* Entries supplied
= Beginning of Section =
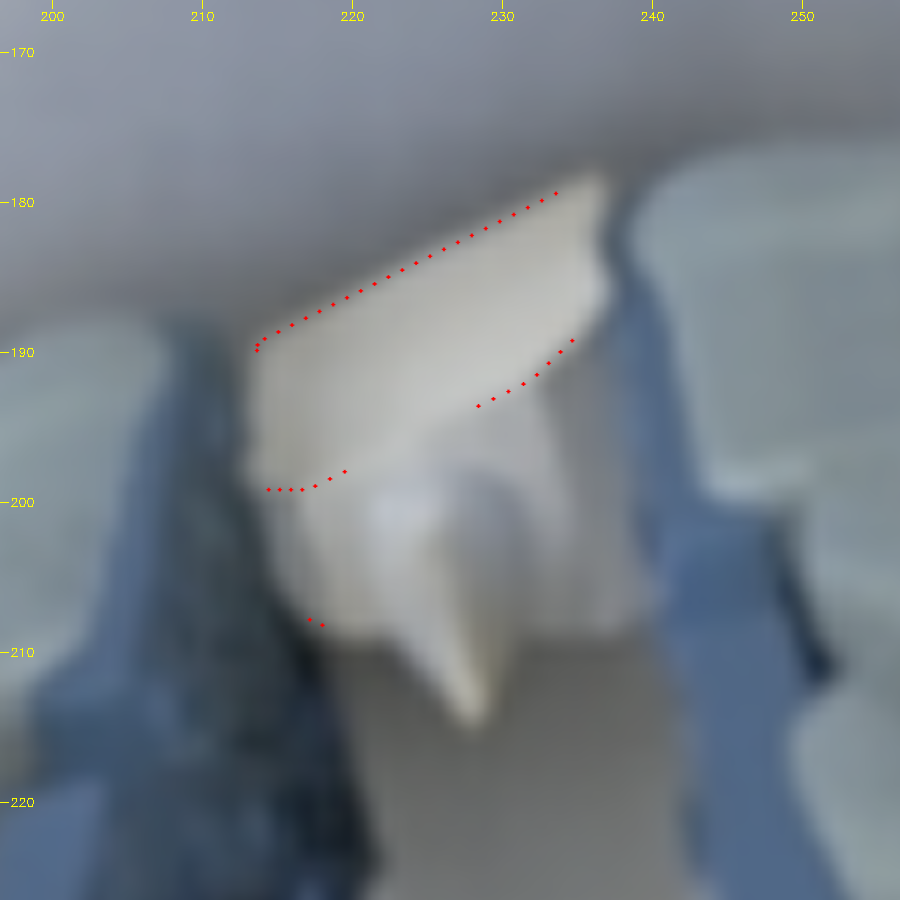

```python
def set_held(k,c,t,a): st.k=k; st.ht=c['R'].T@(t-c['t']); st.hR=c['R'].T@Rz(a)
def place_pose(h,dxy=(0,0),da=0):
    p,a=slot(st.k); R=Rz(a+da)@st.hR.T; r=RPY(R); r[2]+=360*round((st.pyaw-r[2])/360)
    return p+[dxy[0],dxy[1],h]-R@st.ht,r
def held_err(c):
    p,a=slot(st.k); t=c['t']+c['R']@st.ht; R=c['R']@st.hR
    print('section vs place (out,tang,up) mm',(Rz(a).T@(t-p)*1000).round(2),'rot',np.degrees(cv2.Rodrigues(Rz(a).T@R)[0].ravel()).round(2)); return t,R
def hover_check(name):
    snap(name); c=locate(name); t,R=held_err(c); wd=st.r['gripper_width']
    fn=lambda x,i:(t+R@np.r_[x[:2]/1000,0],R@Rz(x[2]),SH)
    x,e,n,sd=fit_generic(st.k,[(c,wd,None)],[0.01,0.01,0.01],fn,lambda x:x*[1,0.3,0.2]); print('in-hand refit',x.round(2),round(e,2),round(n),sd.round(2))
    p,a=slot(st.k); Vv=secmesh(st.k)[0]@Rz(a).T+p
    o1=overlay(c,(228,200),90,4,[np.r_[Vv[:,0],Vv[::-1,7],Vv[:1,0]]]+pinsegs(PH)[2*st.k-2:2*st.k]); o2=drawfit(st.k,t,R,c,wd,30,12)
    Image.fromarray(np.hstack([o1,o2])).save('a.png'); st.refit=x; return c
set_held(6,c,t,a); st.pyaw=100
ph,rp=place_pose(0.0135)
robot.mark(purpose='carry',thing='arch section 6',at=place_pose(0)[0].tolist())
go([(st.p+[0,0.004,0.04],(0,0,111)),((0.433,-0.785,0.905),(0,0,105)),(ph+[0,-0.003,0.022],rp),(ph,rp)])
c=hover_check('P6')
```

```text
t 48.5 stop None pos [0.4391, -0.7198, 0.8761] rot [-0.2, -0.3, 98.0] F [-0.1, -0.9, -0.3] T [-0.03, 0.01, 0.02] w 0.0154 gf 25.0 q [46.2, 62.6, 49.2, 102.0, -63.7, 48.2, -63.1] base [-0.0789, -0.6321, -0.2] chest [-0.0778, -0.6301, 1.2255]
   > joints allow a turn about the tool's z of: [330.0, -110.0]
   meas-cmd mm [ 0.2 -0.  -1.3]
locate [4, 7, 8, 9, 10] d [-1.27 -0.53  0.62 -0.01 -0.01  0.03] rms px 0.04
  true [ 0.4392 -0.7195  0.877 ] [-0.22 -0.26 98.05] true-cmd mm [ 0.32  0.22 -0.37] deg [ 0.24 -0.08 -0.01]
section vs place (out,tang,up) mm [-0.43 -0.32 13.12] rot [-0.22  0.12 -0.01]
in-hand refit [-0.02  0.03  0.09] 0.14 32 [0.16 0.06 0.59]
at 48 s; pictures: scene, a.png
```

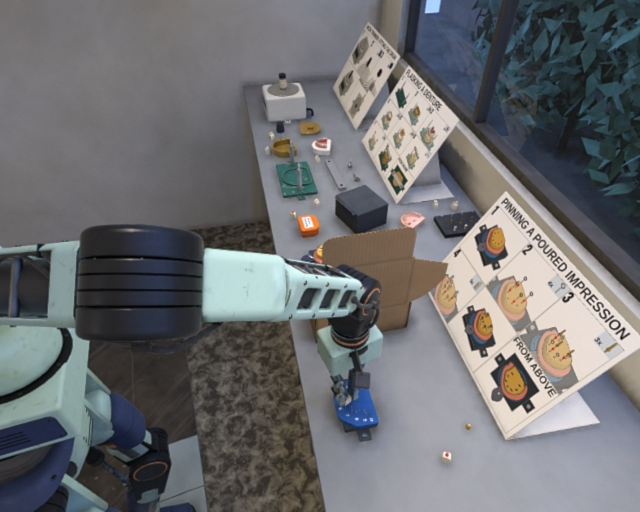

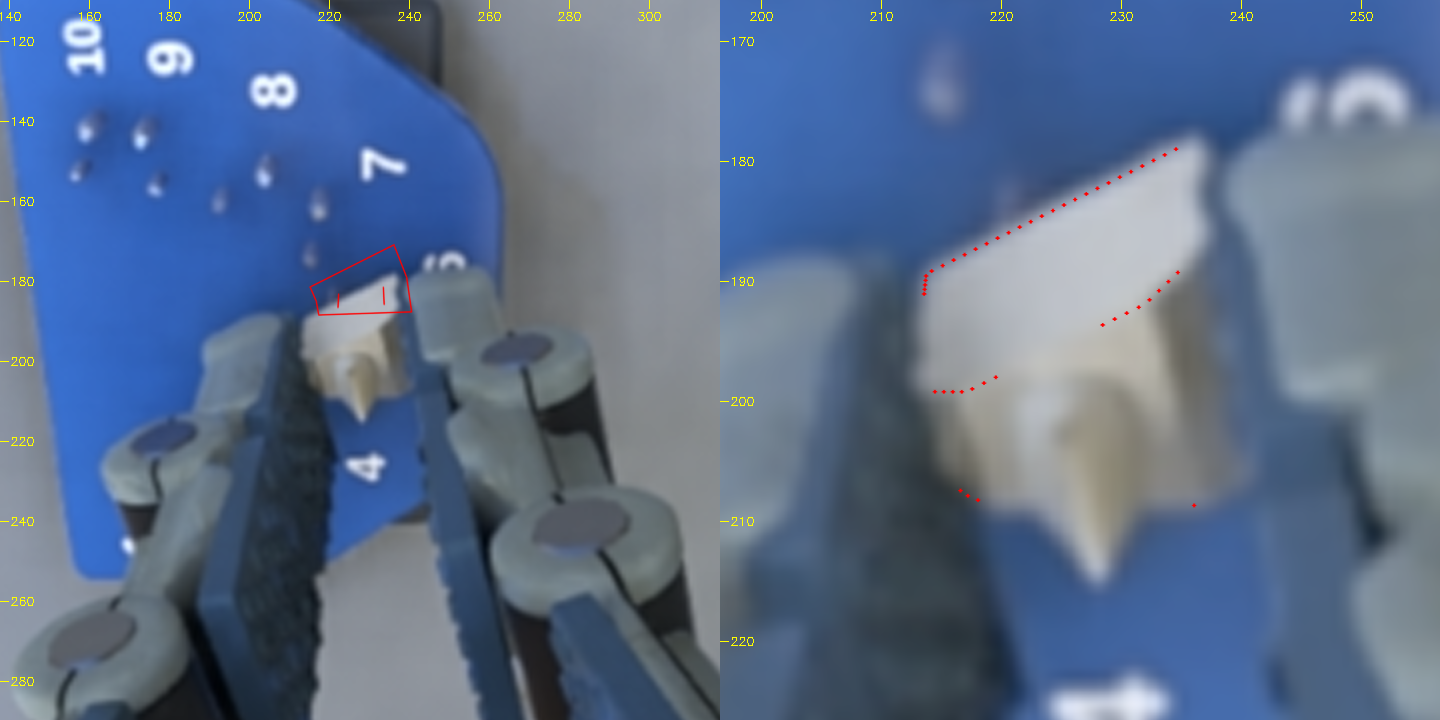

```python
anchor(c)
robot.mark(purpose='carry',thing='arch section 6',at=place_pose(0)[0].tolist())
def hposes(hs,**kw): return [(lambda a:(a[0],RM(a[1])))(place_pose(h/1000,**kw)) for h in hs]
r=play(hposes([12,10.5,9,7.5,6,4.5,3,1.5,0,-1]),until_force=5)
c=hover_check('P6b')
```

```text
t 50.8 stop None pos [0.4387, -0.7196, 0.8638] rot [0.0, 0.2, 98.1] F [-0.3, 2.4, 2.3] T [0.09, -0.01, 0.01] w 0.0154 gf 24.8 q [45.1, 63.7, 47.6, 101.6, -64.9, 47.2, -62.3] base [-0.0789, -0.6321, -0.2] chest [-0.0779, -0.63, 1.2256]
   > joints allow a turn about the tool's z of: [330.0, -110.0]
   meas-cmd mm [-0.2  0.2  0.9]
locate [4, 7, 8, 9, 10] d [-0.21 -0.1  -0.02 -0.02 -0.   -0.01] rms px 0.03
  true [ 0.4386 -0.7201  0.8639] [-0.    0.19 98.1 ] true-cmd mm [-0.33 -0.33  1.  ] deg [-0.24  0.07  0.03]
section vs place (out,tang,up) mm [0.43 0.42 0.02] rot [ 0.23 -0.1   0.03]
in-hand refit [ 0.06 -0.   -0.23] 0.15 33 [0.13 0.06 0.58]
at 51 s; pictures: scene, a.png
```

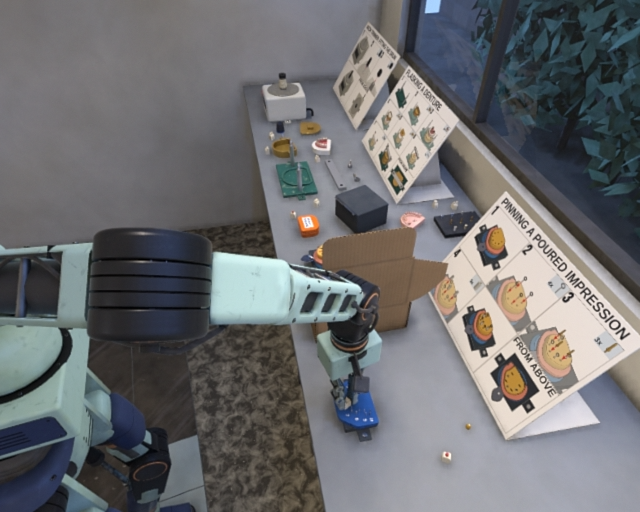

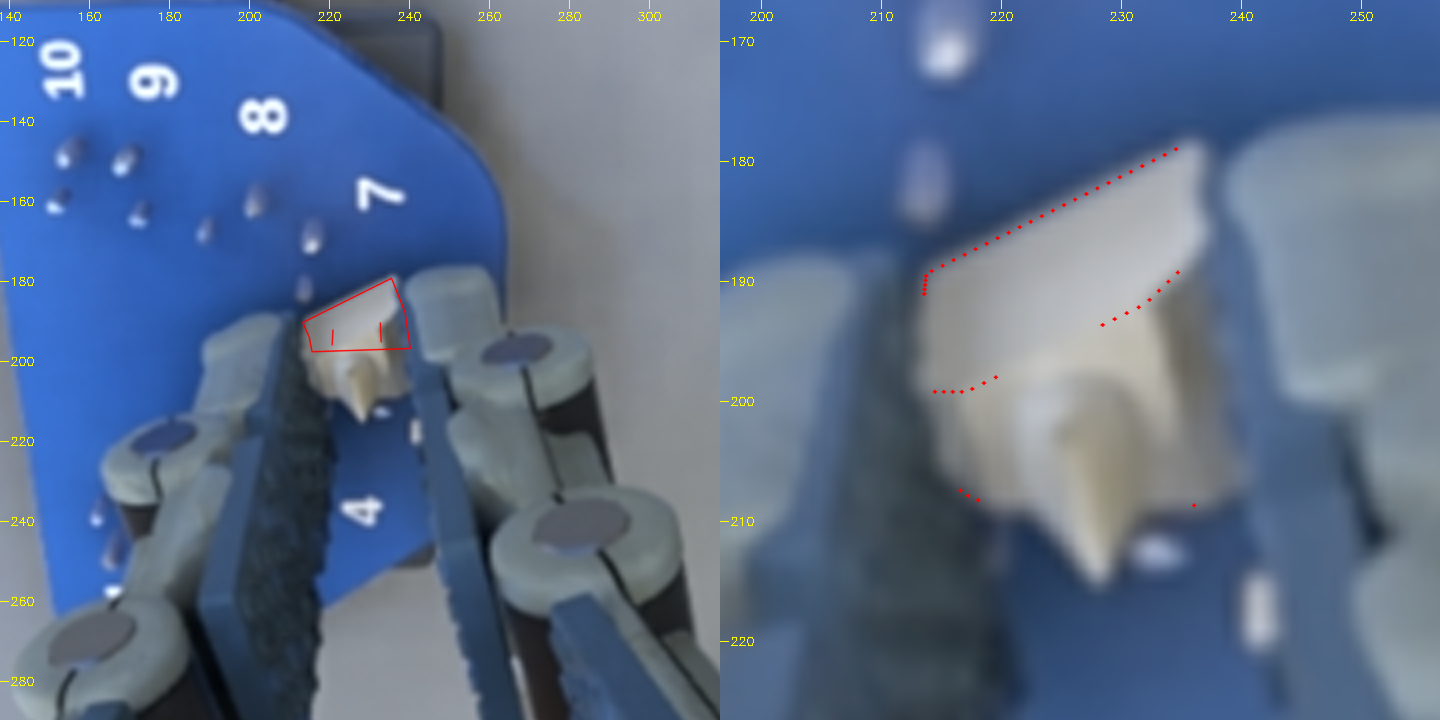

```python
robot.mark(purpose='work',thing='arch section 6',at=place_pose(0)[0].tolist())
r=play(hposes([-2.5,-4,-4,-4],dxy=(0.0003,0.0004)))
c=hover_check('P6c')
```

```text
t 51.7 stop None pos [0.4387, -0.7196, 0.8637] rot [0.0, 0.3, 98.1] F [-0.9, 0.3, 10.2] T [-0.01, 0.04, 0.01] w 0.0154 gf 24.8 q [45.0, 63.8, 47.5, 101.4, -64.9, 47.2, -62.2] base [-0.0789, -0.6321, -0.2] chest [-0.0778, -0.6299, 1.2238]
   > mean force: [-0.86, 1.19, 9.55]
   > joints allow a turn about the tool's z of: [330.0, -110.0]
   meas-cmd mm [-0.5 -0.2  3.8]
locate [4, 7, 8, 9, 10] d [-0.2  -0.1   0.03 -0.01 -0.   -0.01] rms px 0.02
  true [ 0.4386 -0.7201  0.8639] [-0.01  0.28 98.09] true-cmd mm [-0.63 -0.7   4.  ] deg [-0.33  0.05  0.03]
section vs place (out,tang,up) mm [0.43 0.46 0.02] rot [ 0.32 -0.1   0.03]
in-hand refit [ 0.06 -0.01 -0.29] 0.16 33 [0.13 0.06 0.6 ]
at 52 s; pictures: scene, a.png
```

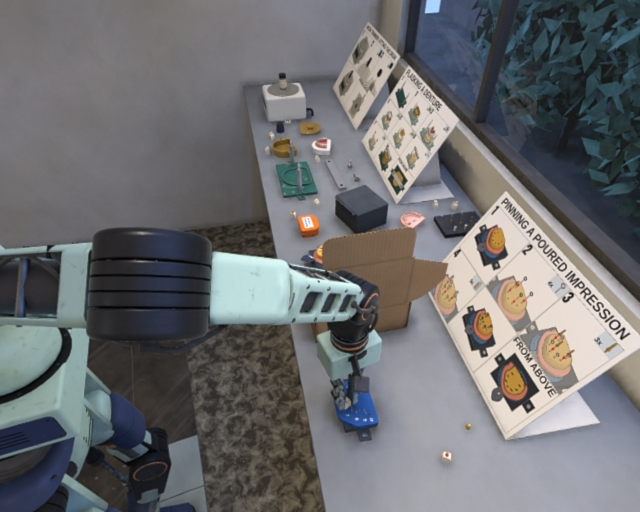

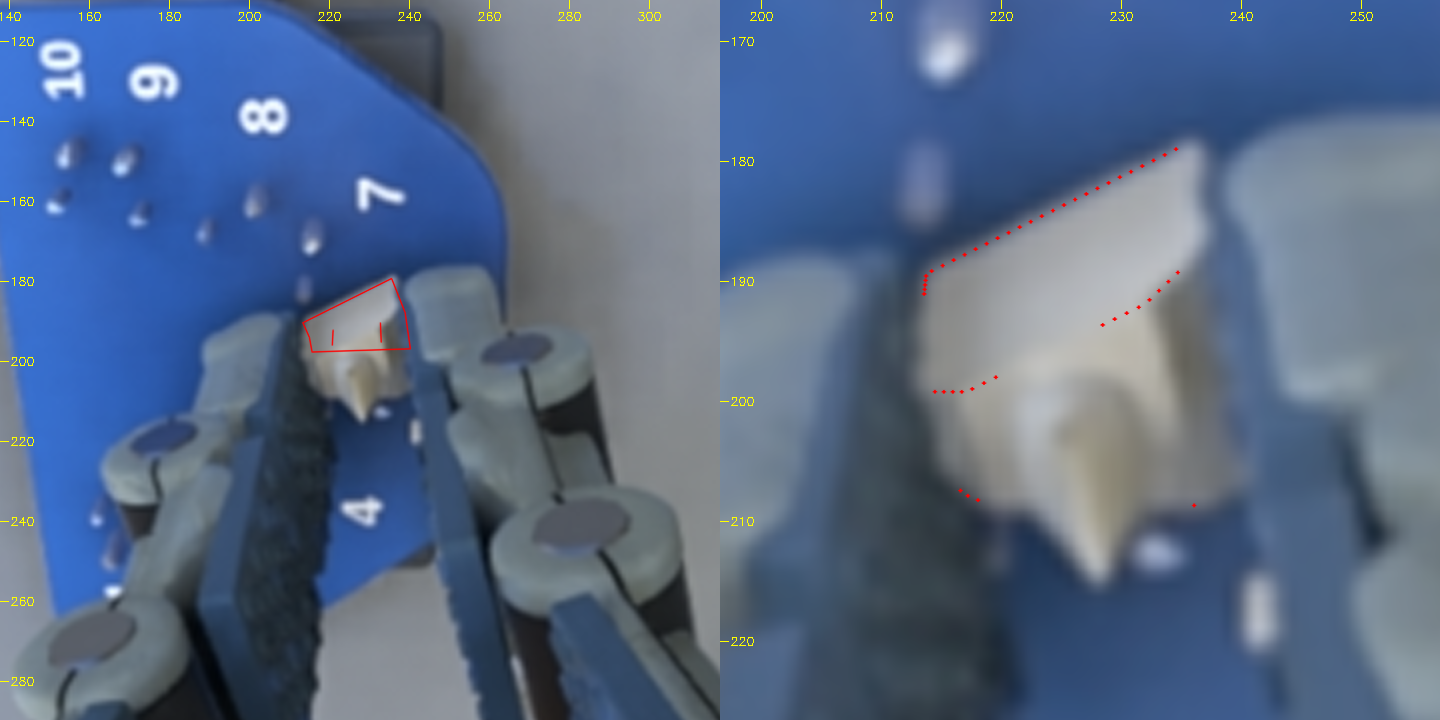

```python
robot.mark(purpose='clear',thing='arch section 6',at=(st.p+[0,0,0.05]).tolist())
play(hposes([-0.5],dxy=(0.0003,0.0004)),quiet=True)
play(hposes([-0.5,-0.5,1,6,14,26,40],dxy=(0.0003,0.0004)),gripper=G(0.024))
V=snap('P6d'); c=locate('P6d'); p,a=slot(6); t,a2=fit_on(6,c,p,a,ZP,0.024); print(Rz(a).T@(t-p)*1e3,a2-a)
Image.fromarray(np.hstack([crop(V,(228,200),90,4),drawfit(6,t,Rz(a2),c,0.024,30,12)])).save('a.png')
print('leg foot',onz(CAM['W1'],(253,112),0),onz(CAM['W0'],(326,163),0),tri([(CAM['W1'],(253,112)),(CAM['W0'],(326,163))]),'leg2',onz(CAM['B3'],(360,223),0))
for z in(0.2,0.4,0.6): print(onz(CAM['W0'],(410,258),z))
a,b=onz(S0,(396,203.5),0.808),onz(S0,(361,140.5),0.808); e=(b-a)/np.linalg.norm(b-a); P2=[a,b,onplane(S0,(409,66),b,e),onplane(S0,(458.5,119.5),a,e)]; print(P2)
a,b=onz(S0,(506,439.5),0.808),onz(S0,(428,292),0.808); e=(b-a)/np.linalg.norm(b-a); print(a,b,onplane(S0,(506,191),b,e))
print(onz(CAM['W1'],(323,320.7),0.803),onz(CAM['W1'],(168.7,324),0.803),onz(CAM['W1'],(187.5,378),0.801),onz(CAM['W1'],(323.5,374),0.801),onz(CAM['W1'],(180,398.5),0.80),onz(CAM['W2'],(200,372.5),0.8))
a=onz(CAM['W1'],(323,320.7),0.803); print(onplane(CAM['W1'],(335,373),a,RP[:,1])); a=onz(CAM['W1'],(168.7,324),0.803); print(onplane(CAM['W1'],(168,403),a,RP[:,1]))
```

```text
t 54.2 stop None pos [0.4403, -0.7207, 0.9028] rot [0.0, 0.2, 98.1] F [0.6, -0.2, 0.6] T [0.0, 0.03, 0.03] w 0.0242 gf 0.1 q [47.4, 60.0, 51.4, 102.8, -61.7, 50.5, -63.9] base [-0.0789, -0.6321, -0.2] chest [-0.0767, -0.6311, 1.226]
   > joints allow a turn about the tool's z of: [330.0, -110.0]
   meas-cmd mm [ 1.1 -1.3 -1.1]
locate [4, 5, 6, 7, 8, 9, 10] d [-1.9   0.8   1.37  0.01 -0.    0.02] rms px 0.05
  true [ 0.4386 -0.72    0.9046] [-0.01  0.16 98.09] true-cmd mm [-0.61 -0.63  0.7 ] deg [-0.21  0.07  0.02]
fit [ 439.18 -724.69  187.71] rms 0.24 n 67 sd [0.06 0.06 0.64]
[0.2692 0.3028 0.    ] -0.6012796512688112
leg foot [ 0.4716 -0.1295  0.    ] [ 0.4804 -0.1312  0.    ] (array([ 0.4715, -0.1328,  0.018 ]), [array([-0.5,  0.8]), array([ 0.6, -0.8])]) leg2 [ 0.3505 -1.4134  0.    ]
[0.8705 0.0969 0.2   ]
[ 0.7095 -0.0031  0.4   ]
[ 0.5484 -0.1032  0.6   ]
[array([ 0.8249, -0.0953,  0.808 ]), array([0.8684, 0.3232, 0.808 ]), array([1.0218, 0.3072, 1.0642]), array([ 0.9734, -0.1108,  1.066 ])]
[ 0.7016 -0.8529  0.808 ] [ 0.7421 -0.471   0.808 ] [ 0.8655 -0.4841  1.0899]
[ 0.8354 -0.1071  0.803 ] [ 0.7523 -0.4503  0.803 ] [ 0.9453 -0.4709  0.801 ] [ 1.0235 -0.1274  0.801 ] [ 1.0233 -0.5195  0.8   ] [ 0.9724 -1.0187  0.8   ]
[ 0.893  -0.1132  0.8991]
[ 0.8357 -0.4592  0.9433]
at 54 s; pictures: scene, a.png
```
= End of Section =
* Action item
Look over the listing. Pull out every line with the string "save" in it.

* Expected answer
    Image.fromarray(np.hstack([o1,o2])).save('a.png'); st.refit=x; return c
Image.fromarray(np.hstack([crop(V,(228,200),90,4),drawfit(6,t,Rz(a2),c,0.024,30,12)])).save('a.png')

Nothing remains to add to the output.